Observations on blog trend

2008 marks the year of blog deflation while 2006-2007 sees the peak of blog creation. A quick analysis of any bubble-bust cycle says that you can tell it’s a bubble when every other dump human being is doing it and trying to make money off of it. Just like you can tell a housing bubble burst is imminent when your cashier hands you a business card and tells you that she’s going to be a real estate agent next year. Nevertheless, it just proves the basic theory of “how to get rich”. 1. You inherit it 2. You win a lottery 3. You do something well and you do it again and again.

Signs of the Bust

I’ve been surfing through Blogmad and Blogexplosion in an attempt to bump into some random quality blogs. In 2007 I see mostly blogs that are devoid of content and filled with ads that no one ever clicks. In 2008, it gets even harder to stumble upon some quality blog because I keep on hitting deleted or abandoned blogs. Based on the statistics obtained while cleaning up my archived bookmarks, 95% of the sites I used to visit in 2000 have disappeared off the face of earth.

I also saw the demise of PayPerPost (now IZEA) as Google demoted most of the blogs that got paid to write about whatever the advertisers want. I am guessing that the name change to Izea is another failed attempt at avoiding the Google hammer. In the beginning, it was used by bloggers as a fast way to get incoming links and in turn, increase a blog’s google page rank.

People also started grabbing every domain name they can find as if they are hot real estate. I am pretty sure that at the time of this writing, every word in the English dictionary has already been taken. There are news that Network Solutions actually grabs and registers your domain name once you searched for it so that you are forced to register through them at 6 times the original cost. Google is putting the axe on this practice by not allowing adsense to work on domains less than 5 days old (You can cancel the registration within 5 days)

Implications

What will be the negative consequences of a blog bust? I think the immediate impact will be on these domain name hoggers because it takes money to keep these registered. Then a few startups that relies on blogging.

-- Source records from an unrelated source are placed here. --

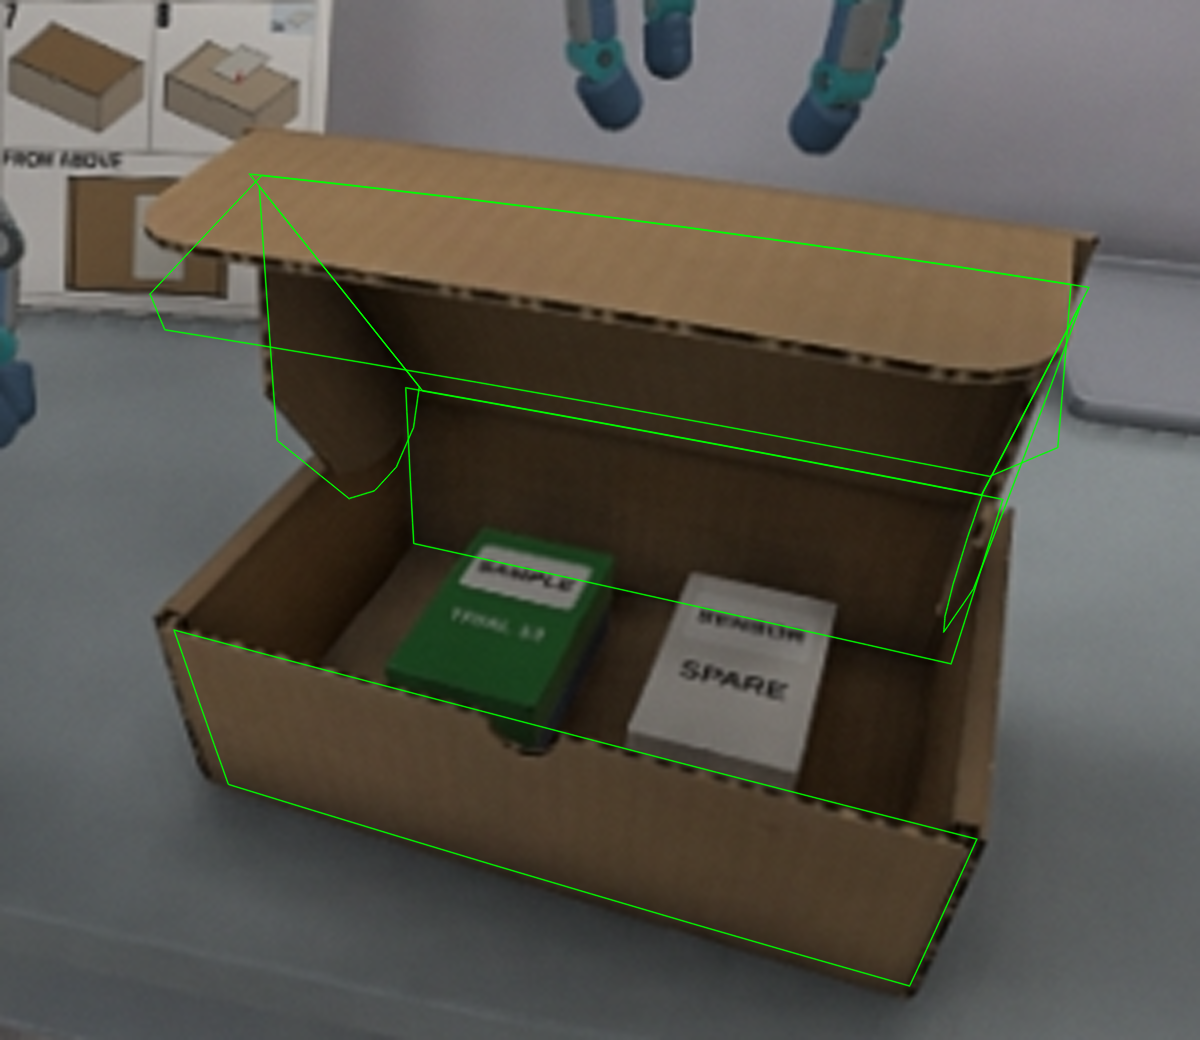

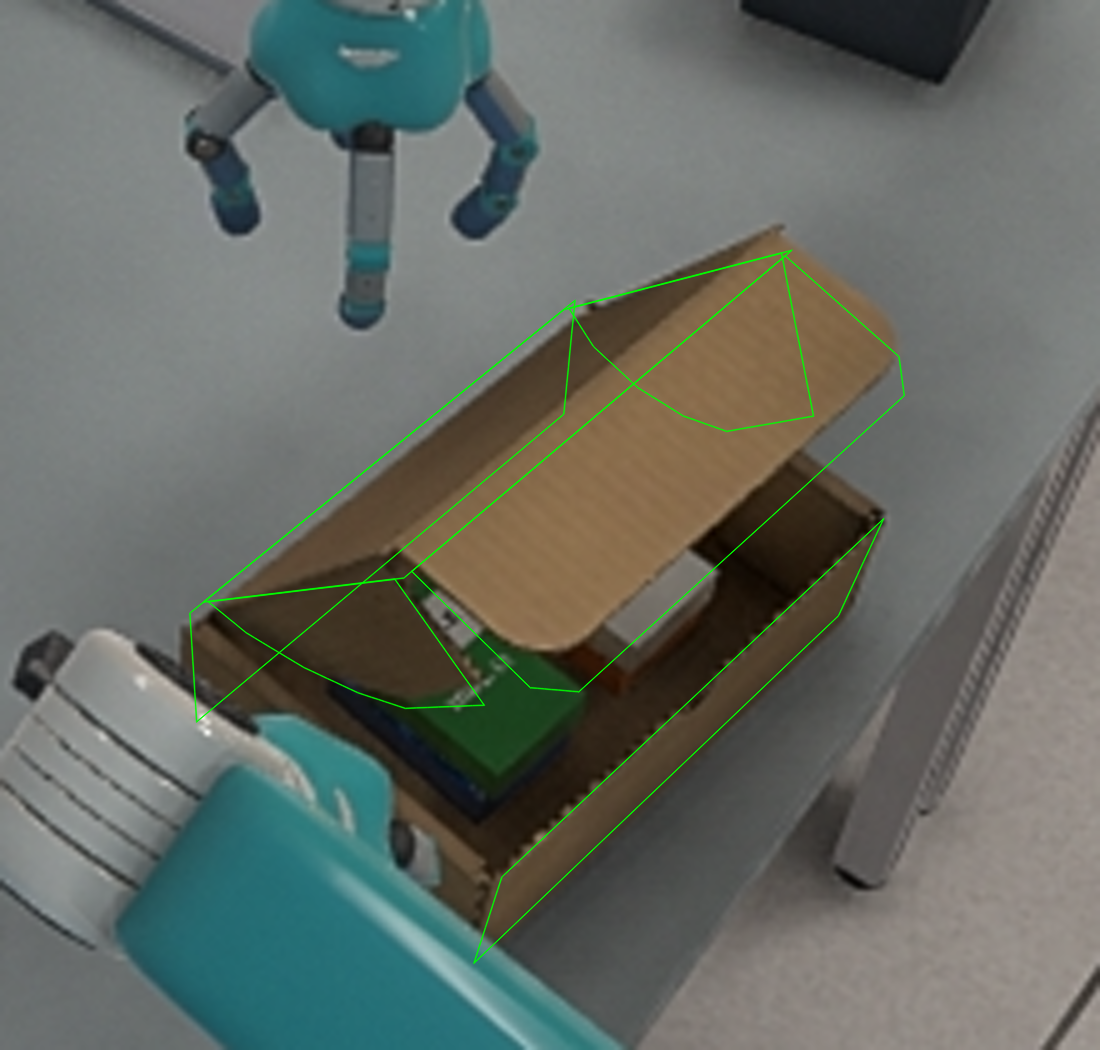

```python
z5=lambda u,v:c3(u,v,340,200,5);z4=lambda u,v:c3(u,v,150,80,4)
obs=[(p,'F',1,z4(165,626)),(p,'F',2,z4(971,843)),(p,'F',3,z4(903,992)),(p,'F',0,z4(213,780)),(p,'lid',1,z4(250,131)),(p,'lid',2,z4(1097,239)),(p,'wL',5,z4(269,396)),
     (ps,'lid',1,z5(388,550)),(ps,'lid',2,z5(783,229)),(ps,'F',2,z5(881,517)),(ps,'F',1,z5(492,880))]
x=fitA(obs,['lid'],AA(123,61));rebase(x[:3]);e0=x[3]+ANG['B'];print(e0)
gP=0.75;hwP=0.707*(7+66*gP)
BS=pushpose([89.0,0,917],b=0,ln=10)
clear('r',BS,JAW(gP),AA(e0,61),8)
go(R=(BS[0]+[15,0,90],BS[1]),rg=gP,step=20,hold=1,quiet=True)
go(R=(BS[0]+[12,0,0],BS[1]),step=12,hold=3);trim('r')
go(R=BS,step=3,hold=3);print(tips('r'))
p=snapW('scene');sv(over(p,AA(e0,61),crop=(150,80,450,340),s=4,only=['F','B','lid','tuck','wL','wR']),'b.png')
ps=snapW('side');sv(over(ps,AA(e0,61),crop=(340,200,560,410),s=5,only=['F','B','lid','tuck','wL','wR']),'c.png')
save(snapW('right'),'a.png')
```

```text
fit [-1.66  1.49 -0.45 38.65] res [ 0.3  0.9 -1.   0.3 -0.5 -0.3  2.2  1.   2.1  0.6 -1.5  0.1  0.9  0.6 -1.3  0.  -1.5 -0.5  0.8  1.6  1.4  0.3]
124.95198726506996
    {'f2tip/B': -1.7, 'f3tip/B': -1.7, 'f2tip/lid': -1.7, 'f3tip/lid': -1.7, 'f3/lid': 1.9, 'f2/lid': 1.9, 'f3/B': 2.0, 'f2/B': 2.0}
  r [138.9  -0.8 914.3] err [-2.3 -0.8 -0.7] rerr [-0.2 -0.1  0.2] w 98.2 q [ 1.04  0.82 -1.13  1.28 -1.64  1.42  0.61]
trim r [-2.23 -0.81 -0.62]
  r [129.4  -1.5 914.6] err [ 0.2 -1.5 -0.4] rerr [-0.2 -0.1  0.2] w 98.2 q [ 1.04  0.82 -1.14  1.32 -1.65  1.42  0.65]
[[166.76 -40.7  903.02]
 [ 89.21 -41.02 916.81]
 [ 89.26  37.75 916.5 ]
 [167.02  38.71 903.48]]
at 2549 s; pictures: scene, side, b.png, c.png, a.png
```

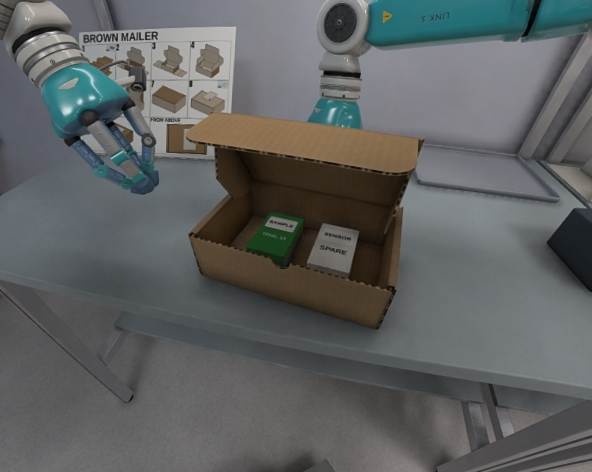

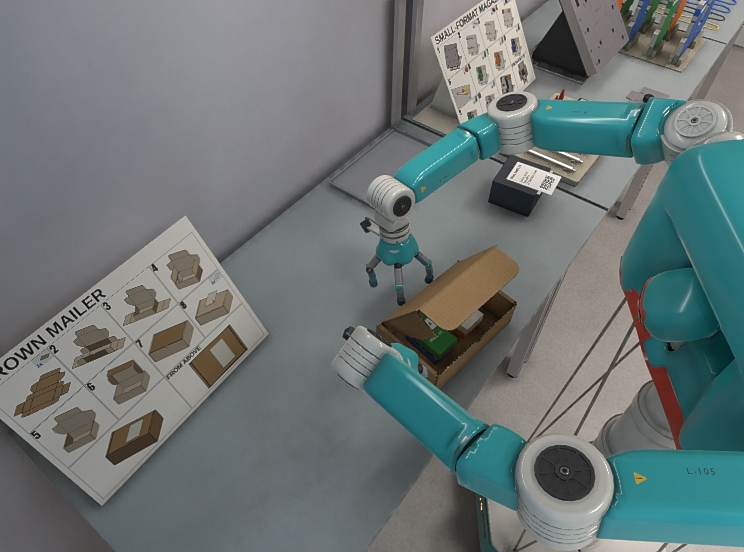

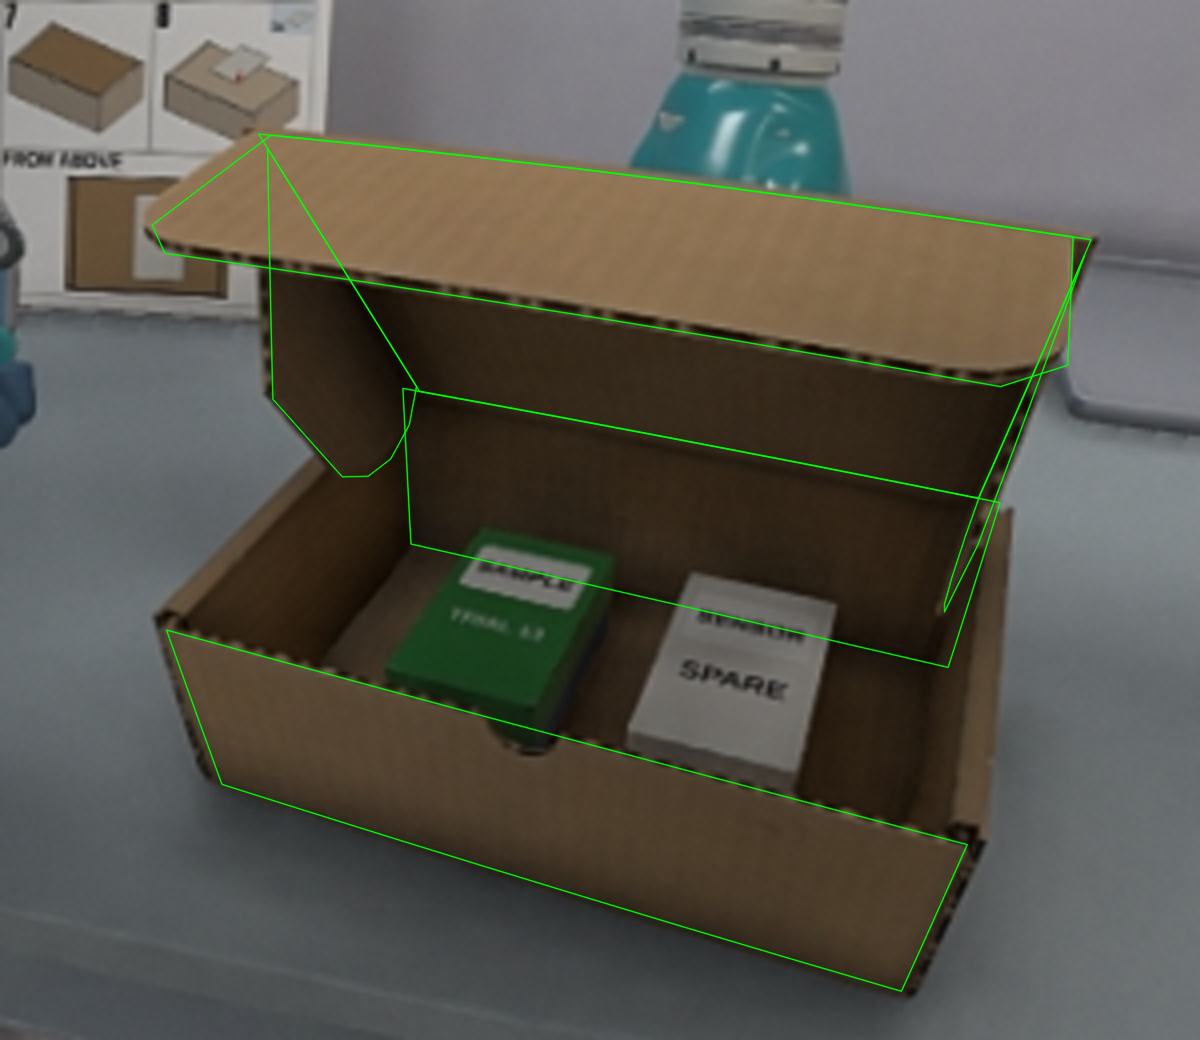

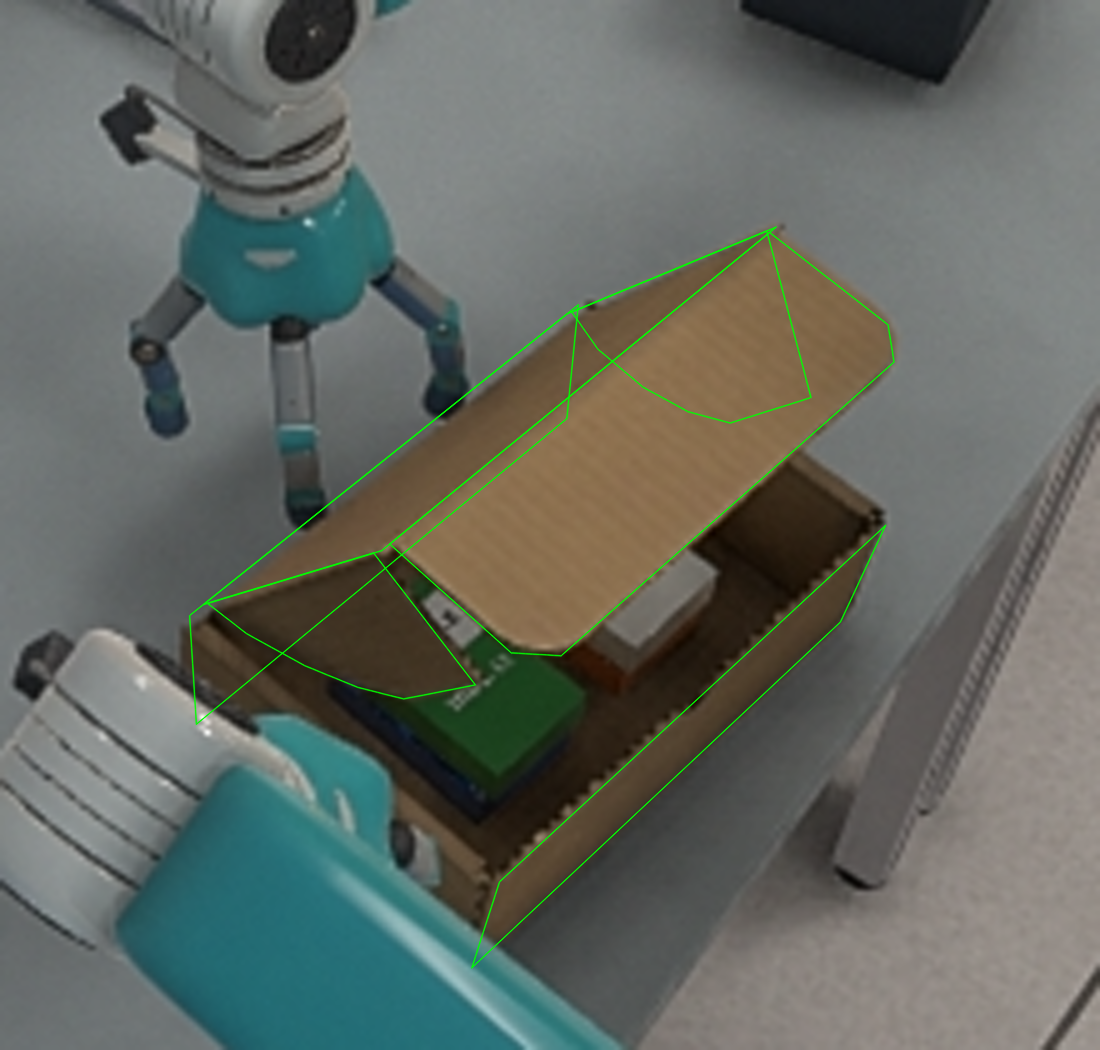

Web design and web hosting companies are next in line to see some earnings decrease and we will see a cool down in demand of web apps. Seriously I think I am just about saturated by web 2.0 applications. There’s almost a new tool everyday that help do the same thing but in a different manner. So the software industry will go down along with it and we’ll finally see a cease in hot demands of software programmers.

Since SEO only represent a tiny part of Google’s searches, I believe that even if that notion got wiped out, it still won’t affect Google, so google stays.